Edyta Herbuś ostatnio swoją karierę zawodową związała z Telewizją Publiczną. Tancerka została prowadzącą format "You Can Dance. Nowa Generacja". Była także gospodynią jednego z koncertów podczas tegorocznego festiwalu w Opolu.
Drogę do show-biznesu przetarł jej taniec, który trenowała od dziecka. To właśnie on, jak przyznaje stał się "miłością jej życia".

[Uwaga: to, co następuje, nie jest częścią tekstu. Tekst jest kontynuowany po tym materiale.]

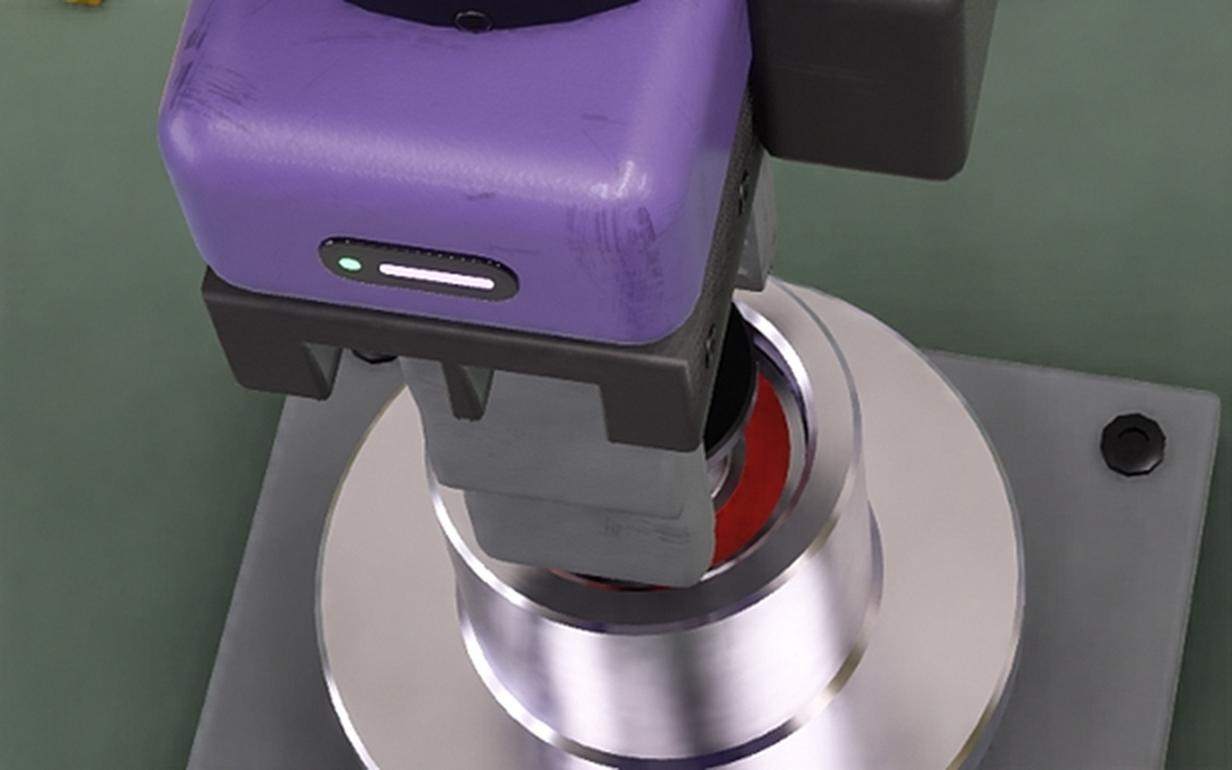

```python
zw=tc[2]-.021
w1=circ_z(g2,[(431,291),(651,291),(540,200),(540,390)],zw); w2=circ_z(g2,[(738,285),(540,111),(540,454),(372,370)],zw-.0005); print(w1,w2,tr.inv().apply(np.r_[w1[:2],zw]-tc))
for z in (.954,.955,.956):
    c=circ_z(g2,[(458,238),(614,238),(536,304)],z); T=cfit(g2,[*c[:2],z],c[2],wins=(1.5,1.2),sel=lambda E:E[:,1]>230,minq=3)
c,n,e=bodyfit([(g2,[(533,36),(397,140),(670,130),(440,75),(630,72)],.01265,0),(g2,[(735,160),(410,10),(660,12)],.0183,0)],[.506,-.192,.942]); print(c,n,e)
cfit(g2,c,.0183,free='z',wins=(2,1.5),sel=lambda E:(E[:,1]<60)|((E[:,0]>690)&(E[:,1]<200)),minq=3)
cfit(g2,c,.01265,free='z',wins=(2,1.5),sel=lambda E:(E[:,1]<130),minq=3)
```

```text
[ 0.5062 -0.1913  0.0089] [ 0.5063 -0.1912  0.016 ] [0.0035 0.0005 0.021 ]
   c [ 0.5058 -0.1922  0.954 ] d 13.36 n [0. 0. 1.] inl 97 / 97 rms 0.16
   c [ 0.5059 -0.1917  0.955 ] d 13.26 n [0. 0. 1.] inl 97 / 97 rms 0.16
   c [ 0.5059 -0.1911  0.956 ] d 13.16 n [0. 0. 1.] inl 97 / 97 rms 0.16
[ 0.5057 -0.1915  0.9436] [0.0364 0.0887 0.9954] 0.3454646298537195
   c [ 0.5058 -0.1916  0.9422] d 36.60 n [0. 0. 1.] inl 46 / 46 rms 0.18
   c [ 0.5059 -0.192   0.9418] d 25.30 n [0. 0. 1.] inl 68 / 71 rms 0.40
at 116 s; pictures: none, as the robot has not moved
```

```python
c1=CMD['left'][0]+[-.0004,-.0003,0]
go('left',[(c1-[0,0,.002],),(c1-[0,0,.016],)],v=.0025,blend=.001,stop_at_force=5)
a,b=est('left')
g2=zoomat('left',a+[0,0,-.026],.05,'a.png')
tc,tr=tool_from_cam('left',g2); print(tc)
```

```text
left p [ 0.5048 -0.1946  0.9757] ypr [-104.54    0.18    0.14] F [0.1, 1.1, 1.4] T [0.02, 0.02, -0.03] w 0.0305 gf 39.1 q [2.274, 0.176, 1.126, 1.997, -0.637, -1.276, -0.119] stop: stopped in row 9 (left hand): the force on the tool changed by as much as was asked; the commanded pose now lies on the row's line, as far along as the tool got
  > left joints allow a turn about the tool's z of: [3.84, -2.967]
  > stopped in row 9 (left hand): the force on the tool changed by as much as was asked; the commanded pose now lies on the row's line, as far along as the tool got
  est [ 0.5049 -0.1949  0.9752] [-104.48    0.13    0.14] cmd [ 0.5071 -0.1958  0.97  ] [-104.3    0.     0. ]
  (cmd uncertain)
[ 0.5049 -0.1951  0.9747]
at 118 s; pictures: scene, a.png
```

- Taniec na różnych etapach mojego życia zawsze mi towarzyszy. Jest moją największą pierwszą miłością. On się zmienia proporcjonalnie do tego jak ja się zmieniam- wyznała w rozmowie z dziennik.pl.

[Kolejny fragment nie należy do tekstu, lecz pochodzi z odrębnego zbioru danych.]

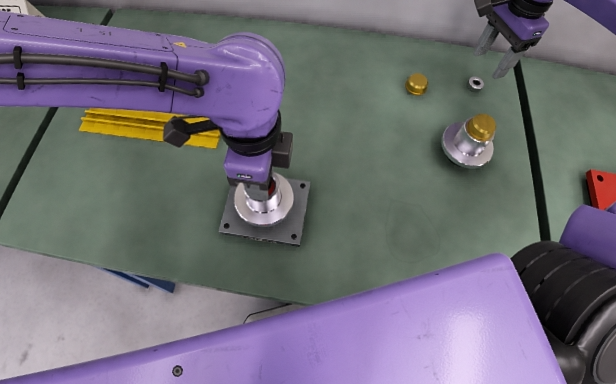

Edyta Herbuś o tańcu: Jest moim wiernym towarzyszem przez życie
Edyta przyznaje, że jej podejście do tej dziedziny sztuki dojrzewa wraz z nią samą.

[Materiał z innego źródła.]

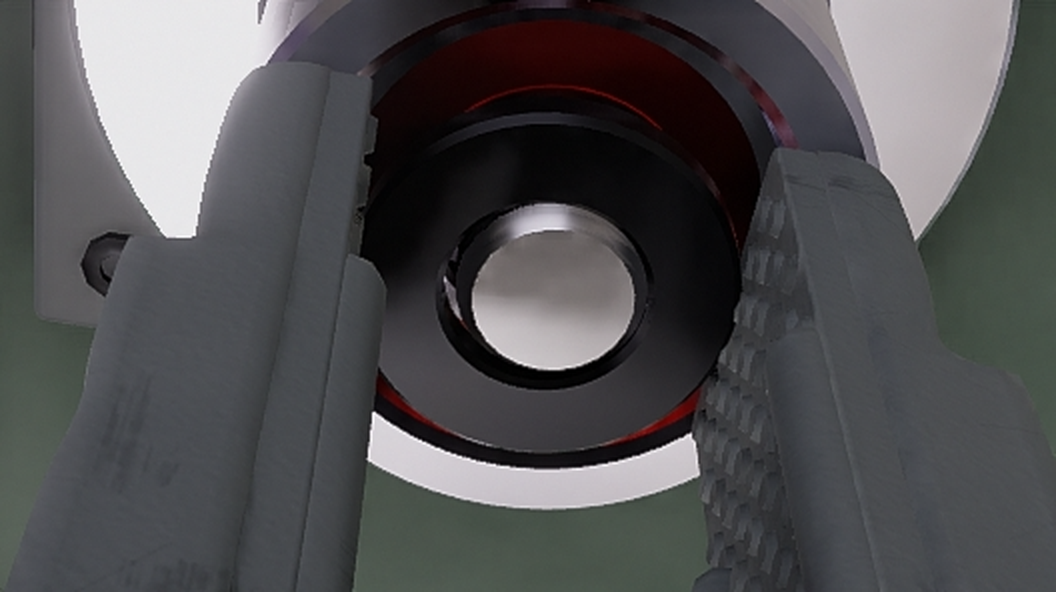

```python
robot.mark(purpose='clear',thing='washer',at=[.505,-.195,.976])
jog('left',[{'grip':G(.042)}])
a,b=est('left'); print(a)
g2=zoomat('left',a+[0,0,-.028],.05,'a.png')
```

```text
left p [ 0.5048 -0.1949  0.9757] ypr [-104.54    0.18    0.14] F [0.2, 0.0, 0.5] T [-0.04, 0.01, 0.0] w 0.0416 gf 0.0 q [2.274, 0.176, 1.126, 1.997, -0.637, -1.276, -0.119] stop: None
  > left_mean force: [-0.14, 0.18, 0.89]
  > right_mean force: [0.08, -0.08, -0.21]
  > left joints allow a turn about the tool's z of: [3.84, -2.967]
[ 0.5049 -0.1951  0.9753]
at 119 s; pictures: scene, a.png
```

- Jak ja dojrzewam, on też dojrzewa. Kiedy miałam potrzebę takiego mocnego wyrażania siebie, też w kontekście rywalizacji i znalezienia swojego miejsca, to były turnieje, konkursy itd. Dzisiaj on jest jeszcze bardziej narzędziem do poszukiwań, wyrażenia w ruchu, ale w takim bardziej indywidualnym stylu, poza porównywaniem się z innymi, poza konkursami. Jest takim moim wiernym towarzyszem przez życie, przez rozwój artystyczny, który zawsze jest pod ręką jako narzędzie, by dodać coś bardziej mojego - tłumaczy.
Czy taniec jest dla niej obecnie formą terapii?
- To jest ciekawe pytanie, bo wiele kobiet w tym kontekście prosi mnie o wsparcie. Jest to kierunek znalezienia fajnego połączenia ze sobą, poprzez ciało, poczucie, jak tym swoim ciałem nawigujemy, czy mamy dostęp do tego żeby być twórcą tego, być swobodną i czuć się piękną i akceptująca swoje ciało. Mam wrażenie, że kobiety potrzebują dziś tego wsparcia - stwierdza.